Lo stabilimento di Dergano era sorto nel 1892 ed era già il quarto, dopo il primigenio laboratorio fondato dal giovane erborista di Vigevano in via dei Fiori Chiari, quello un po’ meno artigianale di via Marsala e la fabbrica costruita a Baranzate negli anni Ottanta del Novecento. Via Imbonati era campagna, Carlo Erba già morto da quattro anni e il fratello Luigi portava avanti quell’azienda di famiglia già diventata colosso della farmacia e della chimica, destinata a diventare ancora più grande con l’imparentamento con i conti Visconti di Modrone. Nasce moderna, nasce cittadella industriale e non capannone e si sviluppa per blocchi indipendenti. «Né più né meno di un paese» è il giornalista Giorgio Paoli a descriverla così nel 1929 «con le sue strade, i piazzale, i fabbricati; col centro e la periferia, con le zone signorili e le zone rustiche; un paese intersecato da rotaie, percorso da veicoli e da pedoni, affancendato in un lavoro vario e strano». I primi spogliatoi separati per uomini e donne, i primi buoni pasto, il primo circolo ricreativo col cinema, il primo asilo nido aziendale con le balie asciutte a sorvegliare i pupi delle mamme operaie e impiegate. E poi a loro il sior padrone forniva per un anno i prodotti della casa (Montefiore, in questo caso), dal latte in polvere ai biscotti. Dalla culla alla pensione, coi fondi previdenza e le borse di studio per i figli dei dipendenti e la società di mutuo soccorso.La Carlo Erba pensava a tutto, ti trovava casa, ti proteggeva col suo modello un po’ filantropico e un po’ paternalista, certamente pratico e avanzato per i tempi, inossidabile dalle tragiche temperie di metà Novecento. Sono gli anarchici della “MalatestaBruzzi” a liberarla e a mettere fine al Ventennio e all’occupazione, il 25 aprile 1945. E sono gli scioperi dell’autunno caldo 1969 per il rinnovo dei contratti dei chimici e metalmeccanici ad annunciare l’inizio della fine: due anni dopo i Visconti di Modrone cederanno il gioiello di famiglia alla Montedison, legandolo all’ascesa e caduta del gruppo Ferruzzi. Quando nel 1993 arriveranno gli svedesi di Pharmacia la fine del colosso è già scritta, e non ci saranno nemmeno le Vincenzine ai cancelli della fabbrica quando chiuderà nel 1998.L’ex fabbrica, risalente alla fine dell’ottocento, era una cittadella industriale che dava lavoro a 1400 operai su una superficie di 45.000 mq.

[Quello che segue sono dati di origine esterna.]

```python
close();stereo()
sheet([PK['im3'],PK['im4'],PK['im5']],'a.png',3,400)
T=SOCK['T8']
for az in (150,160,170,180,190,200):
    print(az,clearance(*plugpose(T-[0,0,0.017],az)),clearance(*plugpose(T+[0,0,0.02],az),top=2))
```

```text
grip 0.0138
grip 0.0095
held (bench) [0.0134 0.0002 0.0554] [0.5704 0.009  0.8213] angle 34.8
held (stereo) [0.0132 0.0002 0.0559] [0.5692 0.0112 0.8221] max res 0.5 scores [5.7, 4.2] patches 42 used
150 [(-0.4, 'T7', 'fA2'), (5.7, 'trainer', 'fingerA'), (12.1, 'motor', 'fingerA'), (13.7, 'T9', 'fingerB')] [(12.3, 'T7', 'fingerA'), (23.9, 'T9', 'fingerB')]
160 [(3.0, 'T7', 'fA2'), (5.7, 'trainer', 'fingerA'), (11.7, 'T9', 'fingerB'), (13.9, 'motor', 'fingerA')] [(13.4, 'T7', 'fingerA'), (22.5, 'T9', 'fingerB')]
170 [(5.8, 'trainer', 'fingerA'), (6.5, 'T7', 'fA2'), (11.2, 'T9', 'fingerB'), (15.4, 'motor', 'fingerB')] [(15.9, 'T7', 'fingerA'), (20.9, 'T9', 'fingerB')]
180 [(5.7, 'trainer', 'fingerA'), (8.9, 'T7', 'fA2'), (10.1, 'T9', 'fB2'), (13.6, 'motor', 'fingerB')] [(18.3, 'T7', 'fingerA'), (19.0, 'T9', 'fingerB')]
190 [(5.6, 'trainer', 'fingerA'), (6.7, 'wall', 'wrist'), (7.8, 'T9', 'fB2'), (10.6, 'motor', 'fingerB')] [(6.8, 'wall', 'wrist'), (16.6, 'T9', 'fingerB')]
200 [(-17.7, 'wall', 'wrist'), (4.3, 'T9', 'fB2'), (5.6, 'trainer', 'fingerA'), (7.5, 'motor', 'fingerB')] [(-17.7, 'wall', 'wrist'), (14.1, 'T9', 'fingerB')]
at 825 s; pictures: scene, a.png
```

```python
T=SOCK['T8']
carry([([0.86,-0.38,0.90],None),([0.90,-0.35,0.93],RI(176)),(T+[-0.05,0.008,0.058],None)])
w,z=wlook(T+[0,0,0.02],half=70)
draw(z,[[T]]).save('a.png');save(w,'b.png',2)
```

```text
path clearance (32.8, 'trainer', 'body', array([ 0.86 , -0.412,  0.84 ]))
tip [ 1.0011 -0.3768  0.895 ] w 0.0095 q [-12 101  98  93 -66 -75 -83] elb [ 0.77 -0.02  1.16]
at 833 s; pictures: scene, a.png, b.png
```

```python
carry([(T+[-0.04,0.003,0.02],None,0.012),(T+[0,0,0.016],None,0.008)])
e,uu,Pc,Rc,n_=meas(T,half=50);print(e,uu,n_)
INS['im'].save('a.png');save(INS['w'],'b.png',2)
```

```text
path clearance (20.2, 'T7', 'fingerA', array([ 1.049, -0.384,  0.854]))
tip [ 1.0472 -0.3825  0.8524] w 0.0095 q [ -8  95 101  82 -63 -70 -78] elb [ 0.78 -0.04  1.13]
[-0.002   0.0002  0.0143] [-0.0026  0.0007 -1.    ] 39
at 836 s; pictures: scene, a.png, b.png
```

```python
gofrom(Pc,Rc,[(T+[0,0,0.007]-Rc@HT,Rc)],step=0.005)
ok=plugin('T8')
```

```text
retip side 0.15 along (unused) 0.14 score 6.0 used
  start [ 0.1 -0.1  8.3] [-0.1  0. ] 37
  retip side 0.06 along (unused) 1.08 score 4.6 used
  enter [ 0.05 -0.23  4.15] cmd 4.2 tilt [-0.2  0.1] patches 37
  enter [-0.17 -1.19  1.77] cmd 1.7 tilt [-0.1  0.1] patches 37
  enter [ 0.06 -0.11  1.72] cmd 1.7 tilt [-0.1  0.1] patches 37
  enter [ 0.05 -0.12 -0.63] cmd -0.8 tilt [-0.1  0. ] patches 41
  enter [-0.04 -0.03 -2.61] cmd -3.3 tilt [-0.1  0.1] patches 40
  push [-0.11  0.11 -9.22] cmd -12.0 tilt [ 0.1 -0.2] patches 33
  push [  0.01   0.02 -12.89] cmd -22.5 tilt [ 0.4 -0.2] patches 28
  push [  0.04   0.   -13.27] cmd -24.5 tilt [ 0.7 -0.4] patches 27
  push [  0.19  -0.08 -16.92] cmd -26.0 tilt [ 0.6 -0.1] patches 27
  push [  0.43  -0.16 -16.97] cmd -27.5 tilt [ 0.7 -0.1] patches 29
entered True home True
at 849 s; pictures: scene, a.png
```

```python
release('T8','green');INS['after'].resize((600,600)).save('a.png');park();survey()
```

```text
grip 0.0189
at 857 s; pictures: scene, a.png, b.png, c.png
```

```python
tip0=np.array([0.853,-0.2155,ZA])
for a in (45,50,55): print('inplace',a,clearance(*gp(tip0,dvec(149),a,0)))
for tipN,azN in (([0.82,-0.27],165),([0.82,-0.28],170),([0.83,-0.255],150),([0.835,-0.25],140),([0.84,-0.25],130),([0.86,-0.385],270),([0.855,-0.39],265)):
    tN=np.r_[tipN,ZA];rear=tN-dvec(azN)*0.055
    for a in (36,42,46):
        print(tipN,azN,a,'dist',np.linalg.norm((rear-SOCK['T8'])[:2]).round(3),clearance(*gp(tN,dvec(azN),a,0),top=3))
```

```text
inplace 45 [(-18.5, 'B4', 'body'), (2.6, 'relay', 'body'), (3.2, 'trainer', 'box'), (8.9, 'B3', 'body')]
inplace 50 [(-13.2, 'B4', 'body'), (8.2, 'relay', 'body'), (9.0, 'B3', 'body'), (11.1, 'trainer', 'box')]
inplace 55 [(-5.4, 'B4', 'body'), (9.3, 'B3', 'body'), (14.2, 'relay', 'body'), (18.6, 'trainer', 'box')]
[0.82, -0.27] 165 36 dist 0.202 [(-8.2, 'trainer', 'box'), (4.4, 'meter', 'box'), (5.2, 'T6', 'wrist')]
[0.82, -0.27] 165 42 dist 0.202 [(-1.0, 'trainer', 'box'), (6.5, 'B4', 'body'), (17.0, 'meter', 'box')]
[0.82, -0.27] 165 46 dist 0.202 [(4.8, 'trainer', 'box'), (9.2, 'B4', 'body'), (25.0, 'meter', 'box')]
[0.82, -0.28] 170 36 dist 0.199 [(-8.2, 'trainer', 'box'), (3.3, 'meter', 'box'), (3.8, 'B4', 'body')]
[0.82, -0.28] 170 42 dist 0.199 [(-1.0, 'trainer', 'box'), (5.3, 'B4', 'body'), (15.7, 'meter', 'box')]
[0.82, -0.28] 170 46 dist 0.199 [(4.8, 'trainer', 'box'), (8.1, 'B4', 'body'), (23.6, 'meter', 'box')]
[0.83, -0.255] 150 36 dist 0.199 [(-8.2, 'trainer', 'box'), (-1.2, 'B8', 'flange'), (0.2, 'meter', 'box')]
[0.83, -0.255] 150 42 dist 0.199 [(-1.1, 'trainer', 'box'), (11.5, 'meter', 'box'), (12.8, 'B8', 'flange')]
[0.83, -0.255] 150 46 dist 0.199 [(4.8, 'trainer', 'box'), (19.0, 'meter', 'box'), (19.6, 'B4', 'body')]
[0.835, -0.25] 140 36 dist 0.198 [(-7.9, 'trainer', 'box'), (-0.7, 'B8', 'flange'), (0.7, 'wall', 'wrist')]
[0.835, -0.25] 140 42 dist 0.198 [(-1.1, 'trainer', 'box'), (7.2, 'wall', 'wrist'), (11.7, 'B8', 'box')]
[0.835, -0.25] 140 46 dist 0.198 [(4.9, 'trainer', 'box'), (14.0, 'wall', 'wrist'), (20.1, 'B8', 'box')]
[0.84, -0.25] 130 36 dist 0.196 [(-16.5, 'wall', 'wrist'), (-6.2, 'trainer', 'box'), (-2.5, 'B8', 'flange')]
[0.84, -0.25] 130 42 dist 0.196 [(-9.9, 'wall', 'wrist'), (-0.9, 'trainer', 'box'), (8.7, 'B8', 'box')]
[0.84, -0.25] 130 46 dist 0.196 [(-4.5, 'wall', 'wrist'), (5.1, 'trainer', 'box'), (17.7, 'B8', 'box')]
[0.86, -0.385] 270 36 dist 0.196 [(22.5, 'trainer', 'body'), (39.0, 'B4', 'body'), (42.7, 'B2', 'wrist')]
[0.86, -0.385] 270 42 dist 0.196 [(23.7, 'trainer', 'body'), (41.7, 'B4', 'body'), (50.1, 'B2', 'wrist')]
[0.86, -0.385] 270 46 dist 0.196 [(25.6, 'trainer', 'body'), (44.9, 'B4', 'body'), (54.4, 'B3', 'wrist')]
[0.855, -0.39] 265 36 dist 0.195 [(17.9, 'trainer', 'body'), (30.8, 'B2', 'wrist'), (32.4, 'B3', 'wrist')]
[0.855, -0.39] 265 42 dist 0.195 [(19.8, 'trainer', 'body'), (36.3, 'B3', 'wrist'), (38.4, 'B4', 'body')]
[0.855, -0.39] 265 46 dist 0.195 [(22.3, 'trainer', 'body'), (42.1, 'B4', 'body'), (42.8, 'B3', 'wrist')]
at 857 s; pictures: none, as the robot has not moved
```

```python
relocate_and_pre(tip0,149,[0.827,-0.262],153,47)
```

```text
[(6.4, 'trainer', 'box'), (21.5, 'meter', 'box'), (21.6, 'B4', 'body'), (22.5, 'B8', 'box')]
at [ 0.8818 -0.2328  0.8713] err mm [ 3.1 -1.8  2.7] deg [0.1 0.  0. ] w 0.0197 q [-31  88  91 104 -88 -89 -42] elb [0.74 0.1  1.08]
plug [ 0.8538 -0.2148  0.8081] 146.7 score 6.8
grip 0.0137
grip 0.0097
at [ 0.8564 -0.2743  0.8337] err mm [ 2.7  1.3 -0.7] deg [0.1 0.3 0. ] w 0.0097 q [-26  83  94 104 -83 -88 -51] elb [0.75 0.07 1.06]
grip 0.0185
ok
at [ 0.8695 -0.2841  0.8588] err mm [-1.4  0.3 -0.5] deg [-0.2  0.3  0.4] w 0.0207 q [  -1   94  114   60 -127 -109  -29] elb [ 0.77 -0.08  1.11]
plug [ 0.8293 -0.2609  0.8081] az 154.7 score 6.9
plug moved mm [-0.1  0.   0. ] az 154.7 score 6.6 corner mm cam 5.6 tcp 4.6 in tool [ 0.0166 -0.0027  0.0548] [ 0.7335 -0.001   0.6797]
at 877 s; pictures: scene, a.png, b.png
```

In seguito ad alcuni cambiamenti societari dell’impresa, a partire dagli Ottanta lo stabilimento subì una progressiva dismissione fino alla sua chiusura definitiva nel 1998.
Dell’antico stabilimento Carlo Erba invece è rimasto ben poco: a due passi dal nuovo centro fitness di via Imbonati progettato da Italo Rota, è stata conservata una delle storiche ciminiere.